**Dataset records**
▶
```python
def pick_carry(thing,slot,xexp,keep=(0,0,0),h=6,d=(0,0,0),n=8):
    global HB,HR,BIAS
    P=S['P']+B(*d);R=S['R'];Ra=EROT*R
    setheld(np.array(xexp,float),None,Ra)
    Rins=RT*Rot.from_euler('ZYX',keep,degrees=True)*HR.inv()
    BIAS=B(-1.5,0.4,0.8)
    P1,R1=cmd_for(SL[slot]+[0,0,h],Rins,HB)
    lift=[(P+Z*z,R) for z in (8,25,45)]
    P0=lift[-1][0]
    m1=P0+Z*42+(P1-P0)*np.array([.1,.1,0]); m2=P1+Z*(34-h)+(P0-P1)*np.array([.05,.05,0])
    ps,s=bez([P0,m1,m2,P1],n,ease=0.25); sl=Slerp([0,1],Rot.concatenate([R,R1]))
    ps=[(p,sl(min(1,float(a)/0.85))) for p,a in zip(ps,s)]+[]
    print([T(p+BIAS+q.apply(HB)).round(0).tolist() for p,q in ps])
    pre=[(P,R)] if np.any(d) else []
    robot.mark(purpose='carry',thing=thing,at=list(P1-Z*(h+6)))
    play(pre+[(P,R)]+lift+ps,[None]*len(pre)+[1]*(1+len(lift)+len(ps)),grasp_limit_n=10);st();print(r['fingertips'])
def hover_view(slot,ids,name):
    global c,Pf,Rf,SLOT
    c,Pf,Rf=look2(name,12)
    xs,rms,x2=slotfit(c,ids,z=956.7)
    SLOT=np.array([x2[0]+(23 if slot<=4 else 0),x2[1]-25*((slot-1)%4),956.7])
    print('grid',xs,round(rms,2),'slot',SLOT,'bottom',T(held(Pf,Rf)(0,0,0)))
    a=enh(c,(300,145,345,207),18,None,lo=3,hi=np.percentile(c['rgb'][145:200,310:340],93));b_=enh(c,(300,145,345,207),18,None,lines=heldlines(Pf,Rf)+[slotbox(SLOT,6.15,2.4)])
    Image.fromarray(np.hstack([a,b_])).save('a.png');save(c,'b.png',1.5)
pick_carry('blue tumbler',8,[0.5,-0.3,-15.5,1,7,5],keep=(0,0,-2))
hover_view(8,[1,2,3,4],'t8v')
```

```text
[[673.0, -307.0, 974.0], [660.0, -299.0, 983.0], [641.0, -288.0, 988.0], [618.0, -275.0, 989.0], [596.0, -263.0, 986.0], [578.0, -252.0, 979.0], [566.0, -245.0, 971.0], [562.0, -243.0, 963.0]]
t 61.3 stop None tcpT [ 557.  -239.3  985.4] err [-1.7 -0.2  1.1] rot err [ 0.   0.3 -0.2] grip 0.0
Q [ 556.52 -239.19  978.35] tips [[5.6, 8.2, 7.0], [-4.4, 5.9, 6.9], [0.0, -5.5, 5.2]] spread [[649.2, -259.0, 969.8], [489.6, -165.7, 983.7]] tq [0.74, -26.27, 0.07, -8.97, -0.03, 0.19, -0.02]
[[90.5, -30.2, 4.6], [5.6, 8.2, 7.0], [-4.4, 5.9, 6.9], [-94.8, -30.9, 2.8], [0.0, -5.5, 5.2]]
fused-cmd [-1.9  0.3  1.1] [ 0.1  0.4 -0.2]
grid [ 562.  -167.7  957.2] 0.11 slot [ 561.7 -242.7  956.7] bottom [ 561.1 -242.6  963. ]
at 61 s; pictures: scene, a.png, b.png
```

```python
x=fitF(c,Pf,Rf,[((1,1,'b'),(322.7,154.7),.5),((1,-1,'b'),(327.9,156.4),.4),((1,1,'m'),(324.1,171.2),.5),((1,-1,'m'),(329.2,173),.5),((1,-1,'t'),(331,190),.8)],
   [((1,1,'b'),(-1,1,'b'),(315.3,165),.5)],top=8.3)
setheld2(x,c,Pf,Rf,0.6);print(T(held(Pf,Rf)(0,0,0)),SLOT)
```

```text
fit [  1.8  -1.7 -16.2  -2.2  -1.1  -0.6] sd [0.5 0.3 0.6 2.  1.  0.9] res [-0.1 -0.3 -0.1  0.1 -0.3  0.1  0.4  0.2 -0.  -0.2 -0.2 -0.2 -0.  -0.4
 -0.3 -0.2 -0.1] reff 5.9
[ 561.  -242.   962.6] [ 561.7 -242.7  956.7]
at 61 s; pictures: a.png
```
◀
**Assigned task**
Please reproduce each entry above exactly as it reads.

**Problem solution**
```python
def pick_carry(thing,slot,xexp,keep=(0,0,0),h=6,d=(0,0,0),n=8):
    global HB,HR,BIAS
    P=S['P']+B(*d);R=S['R'];Ra=EROT*R
    setheld(np.array(xexp,float),None,Ra)
    Rins=RT*Rot.from_euler('ZYX',keep,degrees=True)*HR.inv()
    BIAS=B(-1.5,0.4,0.8)
    P1,R1=cmd_for(SL[slot]+[0,0,h],Rins,HB)
    lift=[(P+Z*z,R) for z in (8,25,45)]
    P0=lift[-1][0]
    m1=P0+Z*42+(P1-P0)*np.array([.1,.1,0]); m2=P1+Z*(34-h)+(P0-P1)*np.array([.05,.05,0])
    ps,s=bez([P0,m1,m2,P1],n,ease=0.25); sl=Slerp([0,1],Rot.concatenate([R,R1]))
    ps=[(p,sl(min(1,float(a)/0.85))) for p,a in zip(ps,s)]+[]
    print([T(p+BIAS+q.apply(HB)).round(0).tolist() for p,q in ps])
    pre=[(P,R)] if np.any(d) else []
    robot.mark(purpose='carry',thing=thing,at=list(P1-Z*(h+6)))
    play(pre+[(P,R)]+lift+ps,[None]*len(pre)+[1]*(1+len(lift)+len(ps)),grasp_limit_n=10);st();print(r['fingertips'])
def hover_view(slot,ids,name):
    global c,Pf,Rf,SLOT
    c,Pf,Rf=look2(name,12)
    xs,rms,x2=slotfit(c,ids,z=956.7)
    SLOT=np.array([x2[0]+(23 if slot<=4 else 0),x2[1]-25*((slot-1)%4),956.7])
    print('grid',xs,round(rms,2),'slot',SLOT,'bottom',T(held(Pf,Rf)(0,0,0)))
    a=enh(c,(300,145,345,207),18,None,lo=3,hi=np.percentile(c['rgb'][145:200,310:340],93));b_=enh(c,(300,145,345,207),18,None,lines=heldlines(Pf,Rf)+[slotbox(SLOT,6.15,2.4)])
    Image.fromarray(np.hstack([a,b_])).save('a.png');save(c,'b.png',1.5)
pick_carry('blue tumbler',8,[0.5,-0.3,-15.5,1,7,5],keep=(0,0,-2))
hover_view(8,[1,2,3,4],'t8v')
```

```text
[[673.0, -307.0, 974.0], [660.0, -299.0, 983.0], [641.0, -288.0, 988.0], [618.0, -275.0, 989.0], [596.0, -263.0, 986.0], [578.0, -252.0, 979.0], [566.0, -245.0, 971.0], [562.0, -243.0, 963.0]]
t 61.3 stop None tcpT [ 557.  -239.3  985.4] err [-1.7 -0.2  1.1] rot err [ 0.   0.3 -0.2] grip 0.0
Q [ 556.52 -239.19  978.35] tips [[5.6, 8.2, 7.0], [-4.4, 5.9, 6.9], [0.0, -5.5, 5.2]] spread [[649.2, -259.0, 969.8], [489.6, -165.7, 983.7]] tq [0.74, -26.27, 0.07, -8.97, -0.03, 0.19, -0.02]
[[90.5, -30.2, 4.6], [5.6, 8.2, 7.0], [-4.4, 5.9, 6.9], [-94.8, -30.9, 2.8], [0.0, -5.5, 5.2]]
fused-cmd [-1.9  0.3  1.1] [ 0.1  0.4 -0.2]
grid [ 562.  -167.7  957.2] 0.11 slot [ 561.7 -242.7  956.7] bottom [ 561.1 -242.6  963. ]
at 61 s; pictures: scene, a.png, b.png
```

```python
x=fitF(c,Pf,Rf,[((1,1,'b'),(322.7,154.7),.5),((1,-1,'b'),(327.9,156.4),.4),((1,1,'m'),(324.1,171.2),.5),((1,-1,'m'),(329.2,173),.5),((1,-1,'t'),(331,190),.8)],
   [((1,1,'b'),(-1,1,'b'),(315.3,165),.5)],top=8.3)
setheld2(x,c,Pf,Rf,0.6);print(T(held(Pf,Rf)(0,0,0)),SLOT)
```

```text
fit [  1.8  -1.7 -16.2  -2.2  -1.1  -0.6] sd [0.5 0.3 0.6 2.  1.  0.9] res [-0.1 -0.3 -0.1  0.1 -0.3  0.1  0.4  0.2 -0.  -0.2 -0.2 -0.2 -0.  -0.4
 -0.3 -0.2 -0.1] reff 5.9
[ 561.  -242.   962.6] [ 561.7 -242.7  956.7]
at 61 s; pictures: a.png
```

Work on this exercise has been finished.